By Linda Carroll
Scientists may have found a culprit for what can trigger Crohn’s disease.
In some people, exposure to the highly contagious norovirus might increase the risk of the bowel disorder, which causes the immune system to attack the digestive tract, research published Wednesday in Nature shows.
Scientists haven’t found exactly what causes the autoimmune disease, although it's been linked to people with certain genetic mutations. Earlier research pointed to one gene mutation that most people with Crohn’s share. However, nearly half of all Americans have this mutation, while only about half a million people in the U.S. have developed Crohn’s, suggesting that a genetic variant isn't the sole cause.
Using a mouse model and tissue from the human digestive tract, researchers at the NYU Grossman School of Medicine discovered that a common norovirus infection may play a role in the disease by blocking the production of a protein called apoptosis inhibitor five, or API5. That protein — which is released by certain T-cells — normally protects gut cells by telling the immune system to stop its attacks once a microbe has been defeated.
“What we found is really interesting,” said study co-author Ken Cadwell, Recanati Family Professor of Microbiology at the NYU Grossman School of Medicine in New York. “In an unexpected way, T-cells protect the lining of the gut and infectious triggers interfere with that ability.”
People with Crohn's cope with chronic diarrhea, abdominal pain and weight loss. There is no cure for it and existing treatments can cause severe side effects. The hope is that the API5 protein, or something like it, may hold the key to an eventual treatment for Crohn’s that won’t weaken the immune system, as many current therapies do.
Cadwell and his colleagues discovered the norovirus connection to Crohn’s fortuitously when they were studying mice that had been engineered to develop the intestinal disease. Many of the mice had gotten norovirus and “the mice developed intestinal abnormalities only in the presence of a viral infection,” Cadwell explained.

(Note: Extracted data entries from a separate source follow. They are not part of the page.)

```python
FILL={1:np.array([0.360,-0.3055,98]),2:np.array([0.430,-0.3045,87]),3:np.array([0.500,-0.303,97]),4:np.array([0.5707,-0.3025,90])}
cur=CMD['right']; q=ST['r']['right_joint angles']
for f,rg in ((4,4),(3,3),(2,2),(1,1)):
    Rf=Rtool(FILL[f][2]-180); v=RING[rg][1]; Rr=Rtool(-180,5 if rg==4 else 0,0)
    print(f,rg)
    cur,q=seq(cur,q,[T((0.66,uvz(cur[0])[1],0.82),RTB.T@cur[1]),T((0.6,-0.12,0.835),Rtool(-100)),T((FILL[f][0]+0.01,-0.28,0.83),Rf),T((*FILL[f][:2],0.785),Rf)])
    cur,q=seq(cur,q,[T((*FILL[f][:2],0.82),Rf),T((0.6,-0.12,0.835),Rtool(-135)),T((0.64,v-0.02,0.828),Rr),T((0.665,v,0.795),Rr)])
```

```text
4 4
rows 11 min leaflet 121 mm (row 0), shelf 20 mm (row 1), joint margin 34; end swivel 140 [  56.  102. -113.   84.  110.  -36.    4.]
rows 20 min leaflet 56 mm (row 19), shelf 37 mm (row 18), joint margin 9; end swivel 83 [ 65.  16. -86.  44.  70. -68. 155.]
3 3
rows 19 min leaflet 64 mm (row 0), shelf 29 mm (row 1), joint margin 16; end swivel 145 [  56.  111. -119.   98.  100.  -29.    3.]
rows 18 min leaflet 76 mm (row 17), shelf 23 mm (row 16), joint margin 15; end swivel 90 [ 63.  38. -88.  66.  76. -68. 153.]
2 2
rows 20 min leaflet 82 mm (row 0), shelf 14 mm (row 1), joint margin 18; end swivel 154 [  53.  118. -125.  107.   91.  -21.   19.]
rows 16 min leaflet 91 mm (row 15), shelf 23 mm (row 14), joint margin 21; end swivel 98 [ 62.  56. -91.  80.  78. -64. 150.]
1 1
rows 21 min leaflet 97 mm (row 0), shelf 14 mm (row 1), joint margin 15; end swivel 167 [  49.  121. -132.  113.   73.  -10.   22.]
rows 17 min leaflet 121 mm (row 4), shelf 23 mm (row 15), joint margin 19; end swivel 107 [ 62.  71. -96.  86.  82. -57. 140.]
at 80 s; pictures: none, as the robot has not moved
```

The researchers noticed it because without the norovirus infection, the T-cells that were secreting API5 continued to protect the lining of the digestive tract.
On a hunch, the researchers treated the mice that had developed the rodent version of Crohn’s with the human version of the API5 protein. The treated mice all survived, while half of those who didn’t receive the protein injections died.
Next, Cadwell and his team explored the impact of the protein on tissue from the guts of people with the Crohn’s susceptibility gene and also from people without the gene. Because the researchers were looking only at lining cells from the gut — with no T-cells around to protect them — the tissue was susceptible to developing damage. When the researchers treated the tissue with API5, the protein was once again protective.
The researchers also found that people with Crohn’s had fewer API5-producing T-cells.
“Although this doesn’t tell you it’s due to a norovirus or something else, it does give us more confidence that something happened to these patients that’s similar to norovirus infection in mice,” Cadwell said.
It’s possible that norovirus isn’t the only germ that can trigger Crohn’s and that the particular genetic mutation the researchers were looking at isn’t the only one that can make the gut’s lining vulnerable to the disease, Cadwell said. But it does look like API5 may offer a pathway to better therapy for Crohn’s patients.
The finding is important but more research is needed, said gastroenterologist Dr. Eugene Yen, associate professor of medicine at the Northwestern University Feinberg School of Medicine.
“It’s one thing to know what’s causing the disease and another to find a way to alter its course,” said Yen, who was not involved in the study.
Still, “most of our progress has been made after disease discoveries like this,” Yen said. “It’s exciting and I look forward to future research on this topic.”
Dr. Serre-Yu Wong, a gastroenterologist and instructor in the division of gastroenterology at the Mount Sinai Health System agreed that the research is "remarkable."
“For one thing, it shows a direct protective effect of these specialized T-cells — of which we didn’t know a lot about — that live in the gut,” said Wong.
“I think this is one more big step in dissecting how this very complex disease process works,” said Wong, who was not involved in the new research.
Crohn's treatments can worsen infections
That would be welcome news to Heather Schlueter, who learned three years ago that her excruciating abdominal pain was due to Crohn’s disease. Doctors prescribed steroids, a chemotherapy drug and a biologic medication that suppresses the immune system.
“I’m one of the lucky ones,” Schlueter said. “Those drugs have worked remarkably well for me. They put me in remission.”
But then Schlueter developed melanoma and after surgery to remove the tumor, she was hit with a life-threatening bacterial infection, which she blames on the immune-suppressing drugs she was taking to manage her Crohn’s.
After a lot of research, the 53-year-old Scottsdale, Arizona, resident decided to quit the drugs and try to keep her disease in remission through diet, meditation and exercise. Schlueter has been doing well for 10 months but her doctor has warned her that the disease could come back even stronger, which is why the idea of a new type of medication that doesn’t suppress the immune system has a big appeal.
“It offers hope to me,” Schlueter said. “There hasn’t been anything new or hopeful on the horizon. If there could be anything new that is less toxic that’s very exciting to me as a patient.”